Although rightly hailed as a significant breakthrough, many more large-scale studies are planned for different study populations (heterosexual women in southern Africa, for example) before any conclusion can be drawn.

Microbicides are also a promising research area for HIV prevention, as Winston explains. “A microbicide is a gel that is used like a sexual lubricant, but it has anti-HIV drugs in it. So there are big microbicide studies in Africa, which also empowers women, because if a woman has this microbicide, she can administer it in her vagina before she has sex, which could prevent her from getting HIV. The results of the microbicides have been disappointing, but there are some studies starting now and it looks like we might be turning a corner there.”

The Berlin case

The search for a cure has also been fruitless thus far. The only major discovery came in a 2007 case in Berlin, where an HIV-positive male was given a bone marrow transplant to help treat acute myelogenous leukaemia (AML). The donor stem cells were partly chosen for a mutation that is resistant to HIV infection, and after the transplant doctors discovered that HIV levels had been eradicated in the patient. Although the discovery has again boosted interest in discovering a cure, the anecdotal nature of the case and the extreme risk of bone marrow transplants (the survival rate for these procedures is less than 30%) mean that any meaningful impact is a long way off.

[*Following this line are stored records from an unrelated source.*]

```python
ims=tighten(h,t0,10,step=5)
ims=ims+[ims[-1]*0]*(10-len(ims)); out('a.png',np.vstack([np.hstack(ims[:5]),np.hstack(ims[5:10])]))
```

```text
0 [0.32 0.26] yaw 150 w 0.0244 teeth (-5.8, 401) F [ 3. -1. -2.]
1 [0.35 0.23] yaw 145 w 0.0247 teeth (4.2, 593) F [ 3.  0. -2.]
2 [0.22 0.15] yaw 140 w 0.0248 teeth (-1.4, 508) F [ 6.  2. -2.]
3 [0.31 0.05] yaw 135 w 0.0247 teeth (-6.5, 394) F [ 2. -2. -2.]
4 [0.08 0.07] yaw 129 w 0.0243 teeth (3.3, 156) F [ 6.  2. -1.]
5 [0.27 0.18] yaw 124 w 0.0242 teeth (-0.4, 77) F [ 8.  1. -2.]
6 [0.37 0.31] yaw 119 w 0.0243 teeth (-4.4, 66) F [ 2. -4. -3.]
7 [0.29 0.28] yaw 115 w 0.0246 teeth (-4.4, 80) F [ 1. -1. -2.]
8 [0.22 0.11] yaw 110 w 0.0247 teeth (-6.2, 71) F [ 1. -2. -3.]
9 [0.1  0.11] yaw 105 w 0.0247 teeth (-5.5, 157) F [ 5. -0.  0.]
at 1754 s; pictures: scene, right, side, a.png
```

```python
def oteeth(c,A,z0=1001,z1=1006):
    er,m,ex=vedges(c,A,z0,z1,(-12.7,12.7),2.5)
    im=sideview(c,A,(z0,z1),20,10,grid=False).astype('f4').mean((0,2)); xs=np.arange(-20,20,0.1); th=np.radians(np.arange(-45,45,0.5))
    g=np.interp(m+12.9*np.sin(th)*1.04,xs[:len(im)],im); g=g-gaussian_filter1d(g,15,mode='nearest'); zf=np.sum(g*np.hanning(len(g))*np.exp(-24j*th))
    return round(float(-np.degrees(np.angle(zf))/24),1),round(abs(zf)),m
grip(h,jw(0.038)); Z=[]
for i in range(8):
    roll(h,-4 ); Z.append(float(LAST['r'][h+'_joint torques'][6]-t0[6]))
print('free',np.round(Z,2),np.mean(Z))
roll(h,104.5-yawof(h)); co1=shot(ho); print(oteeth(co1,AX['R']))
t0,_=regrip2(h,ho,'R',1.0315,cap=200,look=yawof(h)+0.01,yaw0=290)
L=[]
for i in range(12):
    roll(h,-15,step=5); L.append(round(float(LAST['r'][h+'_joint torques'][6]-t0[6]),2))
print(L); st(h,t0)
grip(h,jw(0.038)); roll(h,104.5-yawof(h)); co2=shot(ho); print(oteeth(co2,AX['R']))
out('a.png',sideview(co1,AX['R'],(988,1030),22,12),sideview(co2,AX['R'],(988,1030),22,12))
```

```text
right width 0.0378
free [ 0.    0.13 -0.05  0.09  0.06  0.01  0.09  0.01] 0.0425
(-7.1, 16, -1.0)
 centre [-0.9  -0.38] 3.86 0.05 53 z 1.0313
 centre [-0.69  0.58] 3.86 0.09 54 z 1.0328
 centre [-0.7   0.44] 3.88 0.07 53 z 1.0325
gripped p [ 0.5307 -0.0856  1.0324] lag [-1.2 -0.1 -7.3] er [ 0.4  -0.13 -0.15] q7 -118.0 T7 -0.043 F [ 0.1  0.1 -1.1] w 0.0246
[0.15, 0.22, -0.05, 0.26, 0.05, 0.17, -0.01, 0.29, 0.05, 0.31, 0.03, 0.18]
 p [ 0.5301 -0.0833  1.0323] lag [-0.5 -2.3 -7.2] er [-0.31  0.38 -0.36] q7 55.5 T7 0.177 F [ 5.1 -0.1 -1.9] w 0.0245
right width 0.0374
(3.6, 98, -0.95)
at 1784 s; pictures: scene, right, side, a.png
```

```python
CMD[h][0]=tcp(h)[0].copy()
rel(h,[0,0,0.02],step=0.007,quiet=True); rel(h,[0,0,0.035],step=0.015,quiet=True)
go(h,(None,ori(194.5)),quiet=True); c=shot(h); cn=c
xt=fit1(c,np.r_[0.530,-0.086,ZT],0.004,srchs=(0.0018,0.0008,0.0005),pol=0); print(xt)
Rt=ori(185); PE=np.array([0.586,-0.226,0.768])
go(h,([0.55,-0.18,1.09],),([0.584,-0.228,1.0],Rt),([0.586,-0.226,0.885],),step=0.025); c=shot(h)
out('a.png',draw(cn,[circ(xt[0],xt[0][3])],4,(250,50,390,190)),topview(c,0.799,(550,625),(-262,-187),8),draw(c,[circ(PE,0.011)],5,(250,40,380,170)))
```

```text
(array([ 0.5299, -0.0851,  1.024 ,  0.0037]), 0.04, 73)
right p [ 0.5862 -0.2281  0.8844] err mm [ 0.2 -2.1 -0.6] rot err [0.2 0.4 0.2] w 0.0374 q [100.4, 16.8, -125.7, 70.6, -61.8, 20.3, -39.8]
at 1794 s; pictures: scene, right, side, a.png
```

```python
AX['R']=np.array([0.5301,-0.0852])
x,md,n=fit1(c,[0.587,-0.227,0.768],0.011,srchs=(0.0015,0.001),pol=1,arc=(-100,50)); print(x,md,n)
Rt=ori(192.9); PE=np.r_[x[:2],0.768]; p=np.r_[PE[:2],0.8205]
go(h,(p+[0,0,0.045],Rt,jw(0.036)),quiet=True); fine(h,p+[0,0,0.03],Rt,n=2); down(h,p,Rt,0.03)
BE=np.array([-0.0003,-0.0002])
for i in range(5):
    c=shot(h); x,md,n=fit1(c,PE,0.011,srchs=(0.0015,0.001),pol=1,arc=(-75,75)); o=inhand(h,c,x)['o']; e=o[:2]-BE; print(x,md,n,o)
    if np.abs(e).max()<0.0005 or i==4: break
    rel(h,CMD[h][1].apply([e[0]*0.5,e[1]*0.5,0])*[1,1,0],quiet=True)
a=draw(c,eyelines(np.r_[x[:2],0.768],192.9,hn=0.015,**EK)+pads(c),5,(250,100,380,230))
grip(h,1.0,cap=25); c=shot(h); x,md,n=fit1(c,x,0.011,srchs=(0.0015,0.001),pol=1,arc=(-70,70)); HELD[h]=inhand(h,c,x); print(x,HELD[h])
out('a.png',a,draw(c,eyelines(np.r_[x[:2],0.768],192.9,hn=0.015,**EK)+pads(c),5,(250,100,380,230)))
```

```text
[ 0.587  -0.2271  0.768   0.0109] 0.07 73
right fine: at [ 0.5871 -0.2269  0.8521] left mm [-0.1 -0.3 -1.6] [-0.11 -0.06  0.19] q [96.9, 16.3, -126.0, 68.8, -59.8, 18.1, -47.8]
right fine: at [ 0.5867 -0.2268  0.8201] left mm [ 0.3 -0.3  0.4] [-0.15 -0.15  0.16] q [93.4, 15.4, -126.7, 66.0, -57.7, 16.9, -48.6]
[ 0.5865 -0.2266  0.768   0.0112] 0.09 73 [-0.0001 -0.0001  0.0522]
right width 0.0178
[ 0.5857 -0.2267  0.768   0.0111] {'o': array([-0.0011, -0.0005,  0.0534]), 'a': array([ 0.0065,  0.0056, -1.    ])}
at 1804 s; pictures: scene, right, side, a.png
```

Although genuine expectations for a cure might be a long way off, anti-retroviral therapy for HIV / Aids has never been better, and several meaningful steps in research for prevention and cure have laid a foundation on which drug developers can build. “I would hope that in the next ten years, we’ve got some more insight and something may be on the horizon,” says Winston. “I think people are a bit more hopeful that we could be nearer that turning point than we ever have been.”